Mustafa Kemal Atatürk

Bedri Baykam

Arkadaşlar, “Şu AKP de sırf kötü şeyler yapıyor” diyenler, emin olun halt etmişler. Bu kadar lunaparkta dönen fırıldak dolaplar ya da, korku tünelleri gibi, inişli-çıkışlı maceralar hazırlayan, bu kadar yaratıcı senaryolarla, kütüphaneler dolusu “eh daha daha nasılsın Osman” gibi geyik muhabbetleriyle iddianameler hazırlattırıp, bir milyon kişiye “dinleme işi” konusunda istihdam yaratan, onca vekili ve belediye başkanı her gün birkaç inci patlatan kaç tane partiniz oldu bugüne kadar? 80’lerde bir Özal’la idare ederdiniz. Şimdi ise, en üstünden en sıfatsızına kadar sağolsunlar, her AKP’li, Uykusuz, Penguen ve Leman dergilerine her gün malzeme sağlıyorlar…

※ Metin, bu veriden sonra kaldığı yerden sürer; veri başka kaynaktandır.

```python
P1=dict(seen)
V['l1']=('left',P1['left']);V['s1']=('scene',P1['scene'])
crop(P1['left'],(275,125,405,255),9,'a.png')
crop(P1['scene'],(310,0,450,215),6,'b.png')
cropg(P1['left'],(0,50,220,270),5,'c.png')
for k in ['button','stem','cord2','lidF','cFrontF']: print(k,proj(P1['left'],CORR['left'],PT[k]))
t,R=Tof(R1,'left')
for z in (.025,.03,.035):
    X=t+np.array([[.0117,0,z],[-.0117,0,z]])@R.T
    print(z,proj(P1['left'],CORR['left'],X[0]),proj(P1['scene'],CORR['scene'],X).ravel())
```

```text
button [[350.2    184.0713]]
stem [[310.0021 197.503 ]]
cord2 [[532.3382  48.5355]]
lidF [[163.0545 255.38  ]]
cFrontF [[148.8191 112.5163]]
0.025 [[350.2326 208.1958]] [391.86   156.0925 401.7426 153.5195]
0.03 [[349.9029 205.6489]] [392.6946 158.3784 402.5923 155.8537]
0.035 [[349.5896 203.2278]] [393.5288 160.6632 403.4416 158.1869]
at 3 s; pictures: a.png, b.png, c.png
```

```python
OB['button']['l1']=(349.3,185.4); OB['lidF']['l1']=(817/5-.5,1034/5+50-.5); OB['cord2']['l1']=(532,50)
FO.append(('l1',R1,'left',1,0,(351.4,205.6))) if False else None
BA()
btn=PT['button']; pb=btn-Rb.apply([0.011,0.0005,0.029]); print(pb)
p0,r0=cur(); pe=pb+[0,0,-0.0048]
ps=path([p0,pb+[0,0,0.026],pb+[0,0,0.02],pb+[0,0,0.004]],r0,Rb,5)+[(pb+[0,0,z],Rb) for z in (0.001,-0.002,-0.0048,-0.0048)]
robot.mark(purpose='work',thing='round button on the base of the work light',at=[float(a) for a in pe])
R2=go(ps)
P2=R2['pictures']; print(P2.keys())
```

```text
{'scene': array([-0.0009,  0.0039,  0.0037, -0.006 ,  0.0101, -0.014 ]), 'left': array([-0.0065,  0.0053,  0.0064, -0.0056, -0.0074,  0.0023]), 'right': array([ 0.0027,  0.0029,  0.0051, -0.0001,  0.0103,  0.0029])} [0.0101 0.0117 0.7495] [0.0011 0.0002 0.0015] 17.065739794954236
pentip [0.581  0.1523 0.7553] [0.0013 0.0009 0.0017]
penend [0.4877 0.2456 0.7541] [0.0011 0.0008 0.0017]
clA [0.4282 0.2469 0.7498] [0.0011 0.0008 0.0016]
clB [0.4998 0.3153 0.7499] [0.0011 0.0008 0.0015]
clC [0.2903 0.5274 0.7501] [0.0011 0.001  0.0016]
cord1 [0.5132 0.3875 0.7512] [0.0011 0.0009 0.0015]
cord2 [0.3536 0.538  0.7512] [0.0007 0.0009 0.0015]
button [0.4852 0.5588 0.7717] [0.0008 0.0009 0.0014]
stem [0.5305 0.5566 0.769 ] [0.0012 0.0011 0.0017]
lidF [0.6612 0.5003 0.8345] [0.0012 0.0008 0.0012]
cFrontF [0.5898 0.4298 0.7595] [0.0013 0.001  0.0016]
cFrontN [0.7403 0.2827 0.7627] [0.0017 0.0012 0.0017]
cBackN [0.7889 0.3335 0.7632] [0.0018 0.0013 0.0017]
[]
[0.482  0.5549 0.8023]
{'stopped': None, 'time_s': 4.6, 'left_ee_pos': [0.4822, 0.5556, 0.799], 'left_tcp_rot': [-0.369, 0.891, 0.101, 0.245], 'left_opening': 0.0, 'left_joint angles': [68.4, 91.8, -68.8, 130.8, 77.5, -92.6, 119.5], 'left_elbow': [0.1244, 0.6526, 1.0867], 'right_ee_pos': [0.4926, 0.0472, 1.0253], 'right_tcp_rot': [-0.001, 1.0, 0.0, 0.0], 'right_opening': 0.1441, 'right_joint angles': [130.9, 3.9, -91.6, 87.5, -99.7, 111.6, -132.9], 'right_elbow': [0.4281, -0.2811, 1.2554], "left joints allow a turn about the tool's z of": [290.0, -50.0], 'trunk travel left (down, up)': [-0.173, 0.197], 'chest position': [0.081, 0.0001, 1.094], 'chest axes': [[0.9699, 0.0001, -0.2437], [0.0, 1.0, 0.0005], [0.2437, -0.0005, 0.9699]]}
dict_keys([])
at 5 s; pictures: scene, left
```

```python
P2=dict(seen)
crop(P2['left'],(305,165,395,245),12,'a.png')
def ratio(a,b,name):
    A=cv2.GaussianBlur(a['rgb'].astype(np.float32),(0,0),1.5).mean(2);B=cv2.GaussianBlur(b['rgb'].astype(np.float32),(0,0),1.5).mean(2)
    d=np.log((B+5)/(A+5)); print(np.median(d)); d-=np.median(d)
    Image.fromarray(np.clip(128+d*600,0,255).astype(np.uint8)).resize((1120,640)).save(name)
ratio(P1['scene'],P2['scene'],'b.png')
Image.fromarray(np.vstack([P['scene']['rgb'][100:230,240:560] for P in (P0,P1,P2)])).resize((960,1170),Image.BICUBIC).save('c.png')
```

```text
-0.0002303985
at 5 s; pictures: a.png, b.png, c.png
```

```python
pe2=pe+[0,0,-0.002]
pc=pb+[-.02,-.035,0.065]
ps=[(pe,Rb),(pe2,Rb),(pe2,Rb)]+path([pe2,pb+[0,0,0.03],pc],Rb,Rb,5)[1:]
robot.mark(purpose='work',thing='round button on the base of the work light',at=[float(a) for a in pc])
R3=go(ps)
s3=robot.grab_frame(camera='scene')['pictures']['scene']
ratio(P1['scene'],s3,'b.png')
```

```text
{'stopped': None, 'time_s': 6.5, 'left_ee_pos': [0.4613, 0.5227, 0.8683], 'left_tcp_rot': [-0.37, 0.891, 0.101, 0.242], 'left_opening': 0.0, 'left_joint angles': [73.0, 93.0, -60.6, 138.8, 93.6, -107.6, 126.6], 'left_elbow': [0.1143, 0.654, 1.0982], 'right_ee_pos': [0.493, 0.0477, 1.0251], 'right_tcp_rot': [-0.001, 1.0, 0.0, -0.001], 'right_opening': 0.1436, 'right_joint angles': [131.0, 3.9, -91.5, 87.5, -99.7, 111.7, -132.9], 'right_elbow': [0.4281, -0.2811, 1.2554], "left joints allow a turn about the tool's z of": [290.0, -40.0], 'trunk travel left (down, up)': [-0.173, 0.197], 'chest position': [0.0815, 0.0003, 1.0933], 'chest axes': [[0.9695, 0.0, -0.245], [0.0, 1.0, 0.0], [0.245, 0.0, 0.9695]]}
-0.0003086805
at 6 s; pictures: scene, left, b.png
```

Bakın en yeni yıldızımız, en edepli AKP’li Edibe Sözen. Edibe Hanım yememiş, içmemiş, 1,5 yıl çalışıp bir “proce” geliştirmiş ve gerçekten “Zihni Sinir”i solda sıfır bırakan bir yaratıcılıkla etrafa kendi çapına göre çeki düzen vermeye kalkışmıştı. Sıkı durun, bu yasa tasarısı “polis lojmanları” veya “Çocuk Esirgeme Kurumu” için değil. Edibe Hanım büyük bir alçakgönüllülükle tüm yurdum insanı için bir “edepli davranış biçimiyle taze yaşam tarzı” uydurmuş. “Proce”yi basında okumuşsunuzdur. Harika buluşlarla dolu: Porno okuyanlar TC kimlik numarası ile fişlenecek, 18 yaş altı olanlar velisiz otellere giremeyecekler, 16 yaşından küçükler, yanlarında velileri bile olsa lokantalara gece alınmayacaklar, basın şiddet ve cinsellik içerikli yayın yapamayacak, yasalara uymayanlara altı aylık cirosu kadar para cezası verilecek, vs… Tam heyecanlanmıştık ki Edibe Hanım’ın proceyi geri çektiğini öğrenip üzüldük! Merak ediyorum, Edibe Hanım’ı “ıslah etmek” için kim düğmeye bastı da vekil aniden kendi kabusundan uyanıverdi?

Neden çekindiler ki? Böyle bir “toplu ıslah” hareketine şapka çıkartılmaz da ne yapılırdı? Helal olsun bu fışkıran zekaya! Adaletsiz Korku Patikasında İran yaşam tarzımıza hızla ulaşmak üzere, halkımızın zaafı olan “edep” konusunda bundan daha fıstık bir uygulama düşünülebilir miydi? Ha pardon! En önemlisini unuttum. “Her dinden öğrenci için” (!) devlet, okullarda ibadethane de açacaktı!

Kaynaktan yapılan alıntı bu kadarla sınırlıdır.